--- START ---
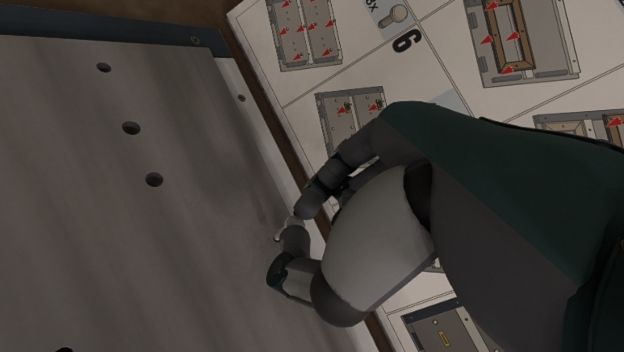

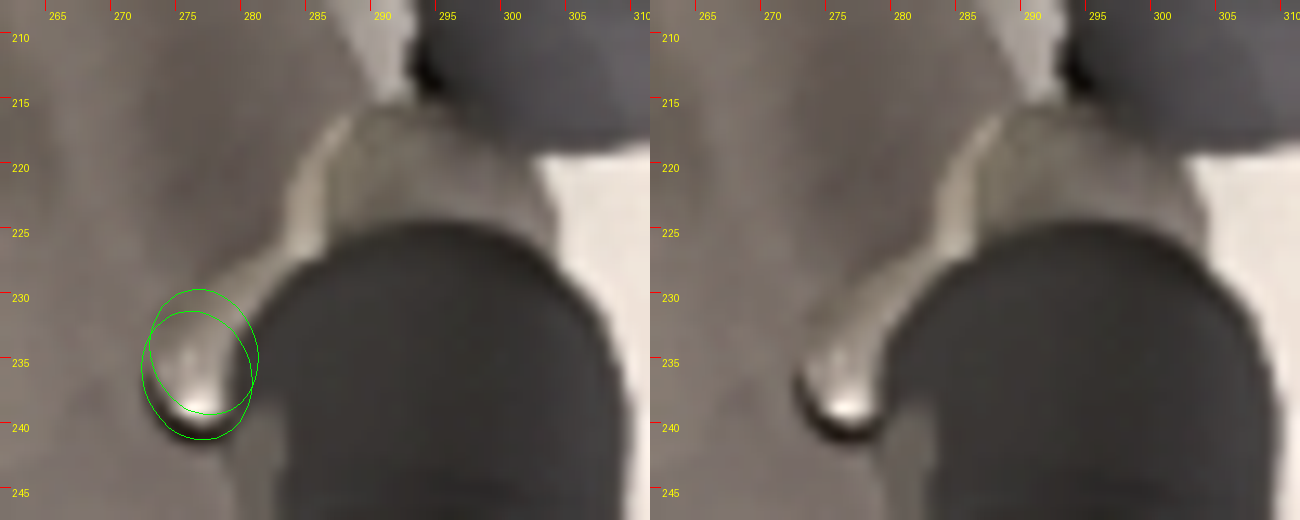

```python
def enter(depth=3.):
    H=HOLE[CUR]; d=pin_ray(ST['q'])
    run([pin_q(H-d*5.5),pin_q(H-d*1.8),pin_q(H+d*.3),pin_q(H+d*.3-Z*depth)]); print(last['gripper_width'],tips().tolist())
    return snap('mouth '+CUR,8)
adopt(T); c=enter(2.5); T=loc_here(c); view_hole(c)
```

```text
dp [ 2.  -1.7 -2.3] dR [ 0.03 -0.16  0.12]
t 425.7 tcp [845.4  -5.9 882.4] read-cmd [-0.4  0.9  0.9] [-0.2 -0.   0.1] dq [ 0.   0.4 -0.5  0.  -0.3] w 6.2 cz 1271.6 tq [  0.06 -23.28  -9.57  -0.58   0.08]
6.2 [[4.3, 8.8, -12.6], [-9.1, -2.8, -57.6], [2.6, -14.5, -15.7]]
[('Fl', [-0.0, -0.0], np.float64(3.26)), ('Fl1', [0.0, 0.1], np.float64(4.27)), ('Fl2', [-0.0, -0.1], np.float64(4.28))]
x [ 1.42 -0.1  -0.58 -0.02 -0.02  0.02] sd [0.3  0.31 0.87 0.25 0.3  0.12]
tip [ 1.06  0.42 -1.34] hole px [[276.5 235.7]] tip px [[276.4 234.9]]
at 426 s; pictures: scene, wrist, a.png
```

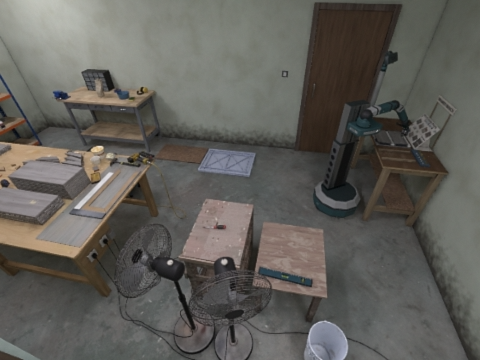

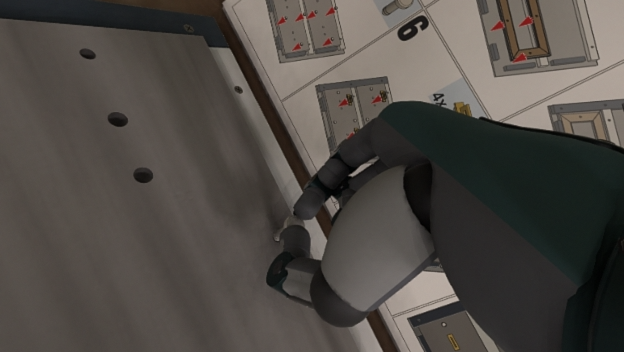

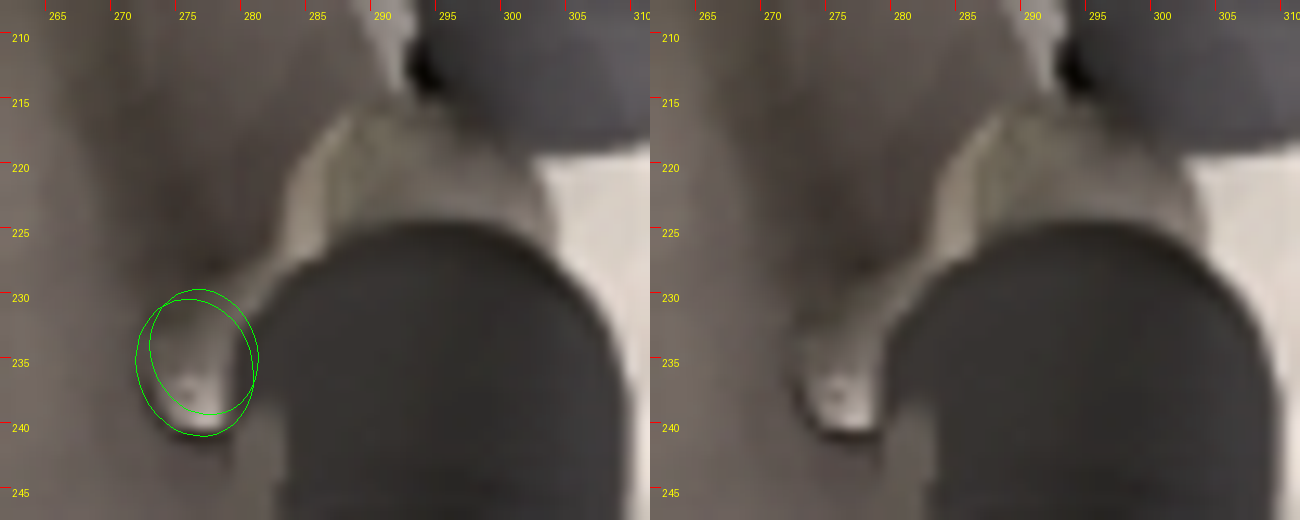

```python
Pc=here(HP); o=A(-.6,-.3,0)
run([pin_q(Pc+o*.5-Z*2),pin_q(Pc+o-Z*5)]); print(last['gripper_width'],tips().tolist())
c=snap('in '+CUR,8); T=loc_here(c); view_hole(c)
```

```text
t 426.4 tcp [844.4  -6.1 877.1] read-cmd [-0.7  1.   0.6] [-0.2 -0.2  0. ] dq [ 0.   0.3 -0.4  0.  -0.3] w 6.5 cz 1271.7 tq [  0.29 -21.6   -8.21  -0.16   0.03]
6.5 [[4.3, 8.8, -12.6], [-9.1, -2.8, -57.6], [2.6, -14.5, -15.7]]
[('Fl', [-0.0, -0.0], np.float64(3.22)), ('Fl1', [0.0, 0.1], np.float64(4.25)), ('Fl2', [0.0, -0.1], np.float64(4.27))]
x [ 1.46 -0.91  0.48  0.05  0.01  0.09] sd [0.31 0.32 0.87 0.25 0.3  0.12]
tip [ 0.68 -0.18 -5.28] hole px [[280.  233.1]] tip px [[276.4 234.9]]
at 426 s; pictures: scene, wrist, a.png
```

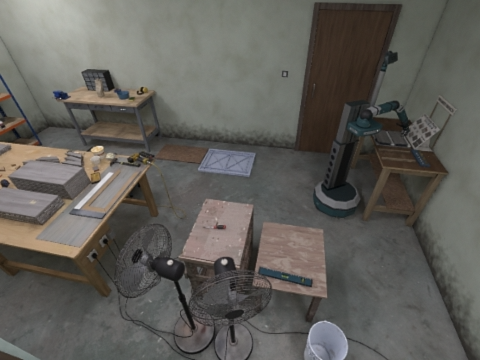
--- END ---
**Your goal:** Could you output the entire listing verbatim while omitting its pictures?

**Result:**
```python
def enter(depth=3.):
    H=HOLE[CUR]; d=pin_ray(ST['q'])
    run([pin_q(H-d*5.5),pin_q(H-d*1.8),pin_q(H+d*.3),pin_q(H+d*.3-Z*depth)]); print(last['gripper_width'],tips().tolist())
    return snap('mouth '+CUR,8)
adopt(T); c=enter(2.5); T=loc_here(c); view_hole(c)
```

```text
dp [ 2.  -1.7 -2.3] dR [ 0.03 -0.16  0.12]
t 425.7 tcp [845.4  -5.9 882.4] read-cmd [-0.4  0.9  0.9] [-0.2 -0.   0.1] dq [ 0.   0.4 -0.5  0.  -0.3] w 6.2 cz 1271.6 tq [  0.06 -23.28  -9.57  -0.58   0.08]
6.2 [[4.3, 8.8, -12.6], [-9.1, -2.8, -57.6], [2.6, -14.5, -15.7]]
[('Fl', [-0.0, -0.0], np.float64(3.26)), ('Fl1', [0.0, 0.1], np.float64(4.27)), ('Fl2', [-0.0, -0.1], np.float64(4.28))]
x [ 1.42 -0.1  -0.58 -0.02 -0.02  0.02] sd [0.3  0.31 0.87 0.25 0.3  0.12]
tip [ 1.06  0.42 -1.34] hole px [[276.5 235.7]] tip px [[276.4 234.9]]
at 426 s; pictures: scene, wrist, a.png
```




```python
Pc=here(HP); o=A(-.6,-.3,0)
run([pin_q(Pc+o*.5-Z*2),pin_q(Pc+o-Z*5)]); print(last['gripper_width'],tips().tolist())
c=snap('in '+CUR,8); T=loc_here(c); view_hole(c)
```

```text
t 426.4 tcp [844.4  -6.1 877.1] read-cmd [-0.7  1.   0.6] [-0.2 -0.2  0. ] dq [ 0.   0.3 -0.4  0.  -0.3] w 6.5 cz 1271.7 tq [  0.29 -21.6   -8.21  -0.16   0.03]
6.5 [[4.3, 8.8, -12.6], [-9.1, -2.8, -57.6], [2.6, -14.5, -15.7]]
[('Fl', [-0.0, -0.0], np.float64(3.22)), ('Fl1', [0.0, 0.1], np.float64(4.25)), ('Fl2', [0.0, -0.1], np.float64(4.27))]
x [ 1.46 -0.91  0.48  0.05  0.01  0.09] sd [0.31 0.32 0.87 0.25 0.3  0.12]
tip [ 0.68 -0.18 -5.28] hole px [[280.  233.1]] tip px [[276.4 234.9]]
at 426 s; pictures: scene, wrist, a.png
```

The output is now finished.